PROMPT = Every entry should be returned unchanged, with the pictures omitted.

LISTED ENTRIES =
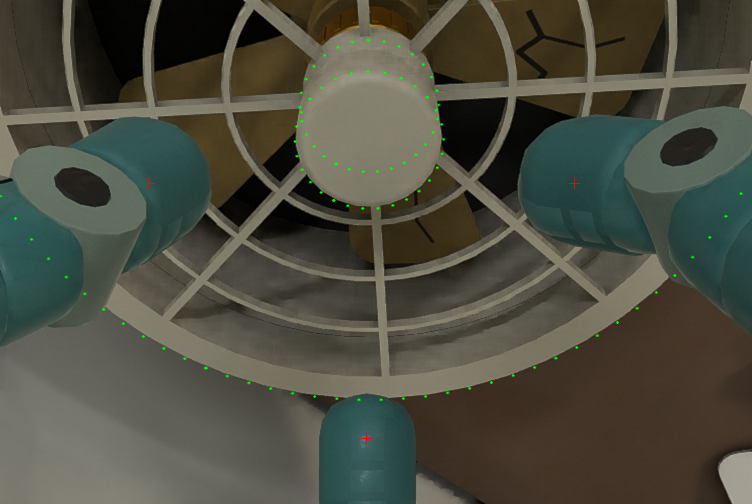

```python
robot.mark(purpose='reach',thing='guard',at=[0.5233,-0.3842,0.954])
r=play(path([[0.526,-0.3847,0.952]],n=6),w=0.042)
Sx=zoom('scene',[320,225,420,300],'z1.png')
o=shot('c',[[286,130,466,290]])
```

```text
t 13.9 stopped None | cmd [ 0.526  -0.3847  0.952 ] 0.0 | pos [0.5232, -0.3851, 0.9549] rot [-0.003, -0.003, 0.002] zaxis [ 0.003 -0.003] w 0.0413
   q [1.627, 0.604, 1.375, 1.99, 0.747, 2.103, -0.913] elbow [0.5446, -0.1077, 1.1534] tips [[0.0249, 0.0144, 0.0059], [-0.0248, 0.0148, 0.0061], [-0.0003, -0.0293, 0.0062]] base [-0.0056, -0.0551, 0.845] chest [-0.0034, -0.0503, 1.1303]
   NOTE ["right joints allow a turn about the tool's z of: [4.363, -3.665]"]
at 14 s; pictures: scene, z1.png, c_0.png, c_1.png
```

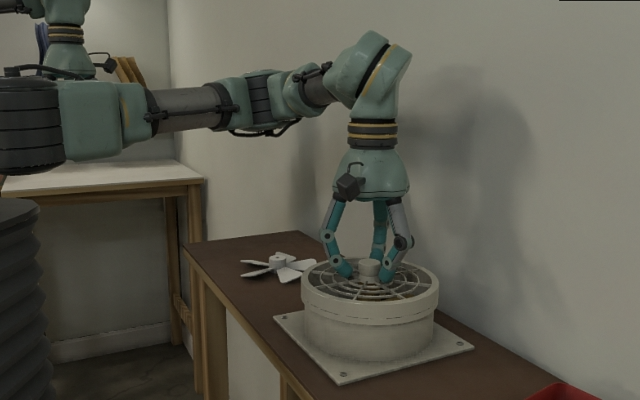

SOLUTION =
```python
robot.mark(purpose='reach',thing='guard',at=[0.5233,-0.3842,0.954])
r=play(path([[0.526,-0.3847,0.952]],n=6),w=0.042)
Sx=zoom('scene',[320,225,420,300],'z1.png')
o=shot('c',[[286,130,466,290]])
```

```text
t 13.9 stopped None | cmd [ 0.526  -0.3847  0.952 ] 0.0 | pos [0.5232, -0.3851, 0.9549] rot [-0.003, -0.003, 0.002] zaxis [ 0.003 -0.003] w 0.0413
   q [1.627, 0.604, 1.375, 1.99, 0.747, 2.103, -0.913] elbow [0.5446, -0.1077, 1.1534] tips [[0.0249, 0.0144, 0.0059], [-0.0248, 0.0148, 0.0061], [-0.0003, -0.0293, 0.0062]] base [-0.0056, -0.0551, 0.845] chest [-0.0034, -0.0503, 1.1303]
   NOTE ["right joints allow a turn about the tool's z of: [4.363, -3.665]"]
at 14 s; pictures: scene, z1.png, c_0.png, c_1.png
```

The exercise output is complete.